Most recently, this spot was an overgrown field, slowly filling with invasive tansy and buckthorn. Before that, pastureland for the dairy herd at the old Allendale farm occupied this land during the late 19th and early 20th centuries. And before that, it was just another chunk of the mixed hardwood and pine forest that covered most of northern Minnesota in the presettlement era. Now it houses Hartley Nature Center, a state-of-the-art building that is a model of sustainability, and the surrounding Hartley Park, a 660-acre oasis of wilderness smack dab in the middle of the city of Duluth.

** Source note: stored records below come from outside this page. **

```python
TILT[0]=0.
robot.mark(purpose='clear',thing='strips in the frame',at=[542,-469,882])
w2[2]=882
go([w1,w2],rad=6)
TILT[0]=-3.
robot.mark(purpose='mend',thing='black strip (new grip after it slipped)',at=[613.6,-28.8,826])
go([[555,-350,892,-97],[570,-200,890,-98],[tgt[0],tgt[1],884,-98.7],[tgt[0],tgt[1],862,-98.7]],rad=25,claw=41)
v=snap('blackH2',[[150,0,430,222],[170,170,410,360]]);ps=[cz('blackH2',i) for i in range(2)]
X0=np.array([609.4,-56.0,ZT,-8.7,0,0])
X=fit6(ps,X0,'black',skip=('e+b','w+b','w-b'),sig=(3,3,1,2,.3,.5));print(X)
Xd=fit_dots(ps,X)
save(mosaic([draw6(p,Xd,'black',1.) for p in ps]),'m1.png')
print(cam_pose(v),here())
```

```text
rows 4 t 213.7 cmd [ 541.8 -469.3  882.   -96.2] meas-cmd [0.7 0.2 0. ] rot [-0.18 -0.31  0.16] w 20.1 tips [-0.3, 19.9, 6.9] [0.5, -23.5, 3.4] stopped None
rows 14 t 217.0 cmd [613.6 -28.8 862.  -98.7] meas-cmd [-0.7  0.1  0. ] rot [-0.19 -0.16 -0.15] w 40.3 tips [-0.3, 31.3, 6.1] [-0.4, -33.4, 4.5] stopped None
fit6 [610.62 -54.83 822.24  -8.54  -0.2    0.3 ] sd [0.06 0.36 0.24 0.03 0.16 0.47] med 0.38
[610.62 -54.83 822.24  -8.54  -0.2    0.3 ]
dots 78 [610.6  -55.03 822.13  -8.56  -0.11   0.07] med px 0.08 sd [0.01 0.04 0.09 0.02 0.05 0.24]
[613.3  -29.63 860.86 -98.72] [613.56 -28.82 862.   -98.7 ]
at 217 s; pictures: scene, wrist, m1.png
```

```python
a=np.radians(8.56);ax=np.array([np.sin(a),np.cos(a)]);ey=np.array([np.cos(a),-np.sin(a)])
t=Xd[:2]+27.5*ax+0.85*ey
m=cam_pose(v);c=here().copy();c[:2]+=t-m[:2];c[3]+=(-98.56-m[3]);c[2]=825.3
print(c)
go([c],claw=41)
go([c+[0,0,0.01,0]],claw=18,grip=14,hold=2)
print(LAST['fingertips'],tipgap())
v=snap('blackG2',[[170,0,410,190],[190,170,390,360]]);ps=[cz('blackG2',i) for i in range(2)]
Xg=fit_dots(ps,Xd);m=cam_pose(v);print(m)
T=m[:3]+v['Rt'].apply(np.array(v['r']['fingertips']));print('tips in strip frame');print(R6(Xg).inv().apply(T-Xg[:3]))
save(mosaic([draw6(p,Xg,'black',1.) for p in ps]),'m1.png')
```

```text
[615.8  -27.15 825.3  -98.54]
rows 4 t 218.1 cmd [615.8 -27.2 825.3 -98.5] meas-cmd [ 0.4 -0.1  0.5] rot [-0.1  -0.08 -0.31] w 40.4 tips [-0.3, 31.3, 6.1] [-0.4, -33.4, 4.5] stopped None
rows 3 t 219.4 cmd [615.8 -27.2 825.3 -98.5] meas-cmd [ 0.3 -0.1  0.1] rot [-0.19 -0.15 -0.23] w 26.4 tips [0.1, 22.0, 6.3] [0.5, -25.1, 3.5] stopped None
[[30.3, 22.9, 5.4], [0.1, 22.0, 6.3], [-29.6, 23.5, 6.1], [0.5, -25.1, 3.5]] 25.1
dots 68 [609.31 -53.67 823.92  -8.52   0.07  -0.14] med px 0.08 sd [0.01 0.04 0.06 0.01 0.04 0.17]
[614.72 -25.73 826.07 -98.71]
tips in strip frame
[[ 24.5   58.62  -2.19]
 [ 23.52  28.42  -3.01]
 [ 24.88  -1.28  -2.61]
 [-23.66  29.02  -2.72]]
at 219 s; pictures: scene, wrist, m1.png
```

Today, it is a glorious spring day, sunny for the first time in over a week, and my friend Chris and I have come to Hartley with a few hours to spend in the park before heading back to the nature center for an Audubon-sponsored program. Park volunteers have built some new boardwalks over the marshier bits of Tischer Creek, so we take a little walk to see what we can see. Insect life has started to buzz awake in the sudden warmth of this late May day, and the warblers are having a feast: yellow-rumps are flycatching in the air, and Cape Mays and black-and-whites nose around in the leaves and bark for tasty spiders and bugs. Red-winged blackbirds and swamp sparrows sing from the cattails, and young boys are fishing in the pond, their bicycles haphazardly piled next to the dock. Every green thing has exploded in fresh leaves, and marsh marigolds are just starting to bloom. The trails are still muddy and our pant cuffs are getting stained with red clay, but it’s the sort of day where you want to keep going, just to see what’s happening around the next bend in the trail, and then the next one, and the one after that.

Back at the nature center, the solar panels are sucking up the sunshine power and the geothermal coils underground are busy absorbing the heat of the day to help keep the building warm after the sun goes down. Nearly every part of the building contains some recycled content, from the paint to the carpet to the roof shingles, and new materials were produced or harvested sustainably. We record our warblers in the communal “Recent Sightings” notebook and walk through the nature center, still warm and sunny even as dusk is approaching. Photos and artifacts of the park’s history line the walls; there are pictures of cows grazing perhaps exactly where we’re standing right now, and vegetables growing in what has since become a cattail marsh after beavers dammed the creek and flooded the fields. We also say hello to the rescued, rehabbed, but unrereleasable painted turtle and snapping turtle basking in their separate tanks.

It’s hard to decide what to do tonight. At the nature center, author and field biologist Kurt Mead is giving a presentation on local dragonflies and damselflies, but there is also a guided hike through the park looking for ephemeral spring wildflowers. Kurt is a charming and charismatic speaker, so we head into the classroom—there will be another wildflower walk next month.

Sonya Welter is a freelance writer living in Duluth, Minnesota. She blogs at http://plainlivingandhighthinking .blogspot.com. For more information on the Hartley Nature Center, please visit www.hartleynature.org.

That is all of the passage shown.